That's the mantra of some conservative commentators. Rush Limbaugh has mouthed it. So have a writer from the Cato Institute and several congressional Republicans.

Obama brought it up himself recently during a speech to the American Medical Association in Chicago. He said some critics say his proposed health care reforms were "an attempt to, yes, socialize medicine."

Those who think that understand neither socialism nor medicine. No one at the White House or in Congress has suggested anything remotely like socialized medicine.

The second-favorite criticism of Obama's proposal is that it calls for a "Canadian-style health system." That, too, is wrong.

"Socialized medicine" describes a system in which the government owns hospitals and clinics; employs doctors and nurses; and pays for everyone's care.

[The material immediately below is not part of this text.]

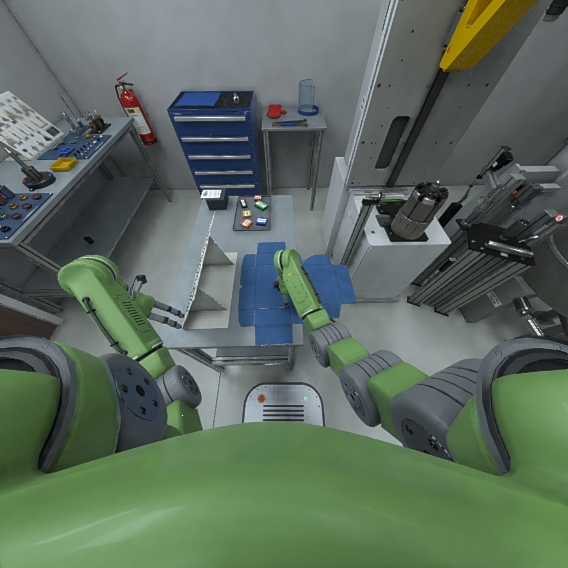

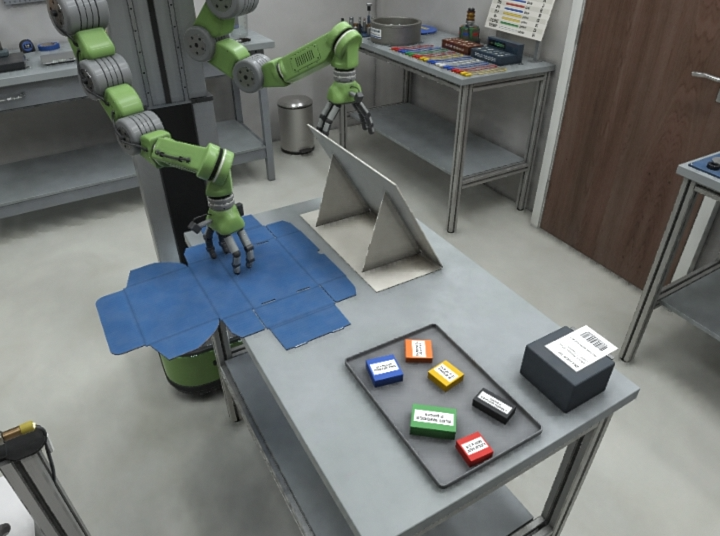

That's a pretty good description of the United Kingdom's National Health Service. It also accurately describes the U.S. military and Veterans Affairs medical systems. But not Canada's.

Primary-care doctors north of the border are mostly private practitioners, just like in the United States. Specialists are usually employed directly by hospitals. Most hospitals are what we'd call nonprofit corporations.

Canadians don't even have single national health plan. They get care through one of 13 different plans run mostly by the provinces, not the federal government.

The Canadian system isn't perfect; it's faced serious funding problems in recent years. But the quality of care it provides is often equal to that in U.S. hospitals, and its health outcomes are better.

Canada has a lower infant mortality rate and higher average life expectancy than the United States. It also has 6 percent more hospital beds per person than we do.

Yet the Canadian system costs about half as much per person as ours.

One description that accurately applies to the Canadian system is "single payer," because governments pay for most health care.

Some people have tried to turn that phrase into an epithet like "socialized medicine."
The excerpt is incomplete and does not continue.